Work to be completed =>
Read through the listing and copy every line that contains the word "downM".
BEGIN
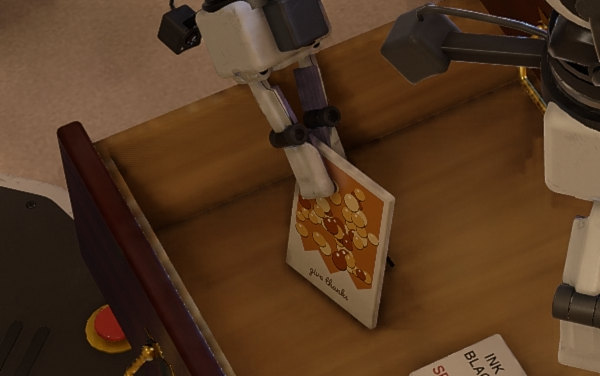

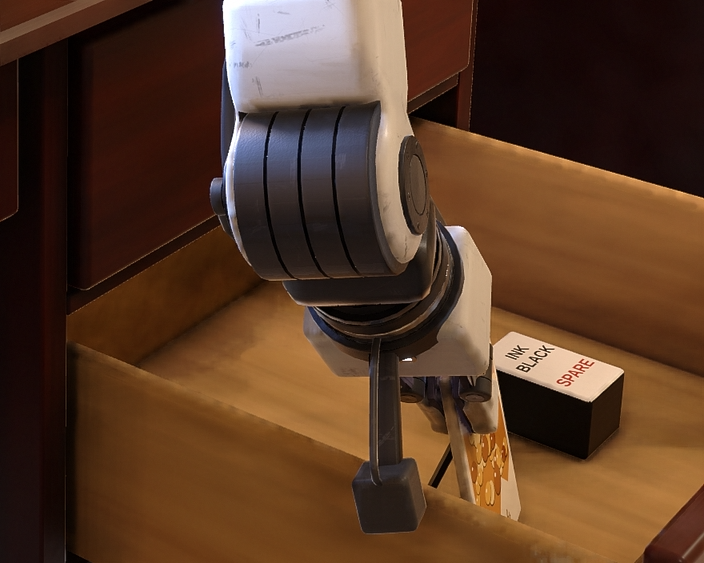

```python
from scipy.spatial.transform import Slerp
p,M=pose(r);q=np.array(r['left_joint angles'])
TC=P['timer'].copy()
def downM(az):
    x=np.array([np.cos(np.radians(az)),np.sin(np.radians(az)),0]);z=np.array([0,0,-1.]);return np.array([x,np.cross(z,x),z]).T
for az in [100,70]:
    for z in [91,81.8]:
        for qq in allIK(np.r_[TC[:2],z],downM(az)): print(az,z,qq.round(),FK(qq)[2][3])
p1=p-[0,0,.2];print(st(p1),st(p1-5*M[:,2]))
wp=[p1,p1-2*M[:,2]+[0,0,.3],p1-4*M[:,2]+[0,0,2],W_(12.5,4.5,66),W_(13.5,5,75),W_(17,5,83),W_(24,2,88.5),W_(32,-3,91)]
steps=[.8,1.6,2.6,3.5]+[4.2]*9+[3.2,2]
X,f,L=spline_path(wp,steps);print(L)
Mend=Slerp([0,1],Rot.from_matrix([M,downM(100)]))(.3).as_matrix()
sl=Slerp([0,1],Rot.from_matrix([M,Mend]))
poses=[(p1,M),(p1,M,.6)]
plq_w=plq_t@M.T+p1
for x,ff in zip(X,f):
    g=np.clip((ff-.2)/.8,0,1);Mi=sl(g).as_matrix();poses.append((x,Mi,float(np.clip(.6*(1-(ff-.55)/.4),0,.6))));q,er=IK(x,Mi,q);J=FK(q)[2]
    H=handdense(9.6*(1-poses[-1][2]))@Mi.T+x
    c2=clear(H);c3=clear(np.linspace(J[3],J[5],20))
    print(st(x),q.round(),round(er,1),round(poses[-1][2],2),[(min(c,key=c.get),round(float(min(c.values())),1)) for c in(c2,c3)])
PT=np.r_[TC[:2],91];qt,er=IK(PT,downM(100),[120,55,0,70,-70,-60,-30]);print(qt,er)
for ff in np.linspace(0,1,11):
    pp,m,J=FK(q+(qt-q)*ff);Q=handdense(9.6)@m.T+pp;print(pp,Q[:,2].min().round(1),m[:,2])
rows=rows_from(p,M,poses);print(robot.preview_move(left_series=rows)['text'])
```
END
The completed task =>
def downM(az):
        for qq in allIK(np.r_[TC[:2],z],downM(az)): print(az,z,qq.round(),FK(qq)[2][3])
Mend=Slerp([0,1],Rot.from_matrix([M,downM(100)]))(.3).as_matrix()
PT=np.r_[TC[:2],91];qt,er=IK(PT,downM(100),[120,55,0,70,-70,-60,-30]);print(qt,er)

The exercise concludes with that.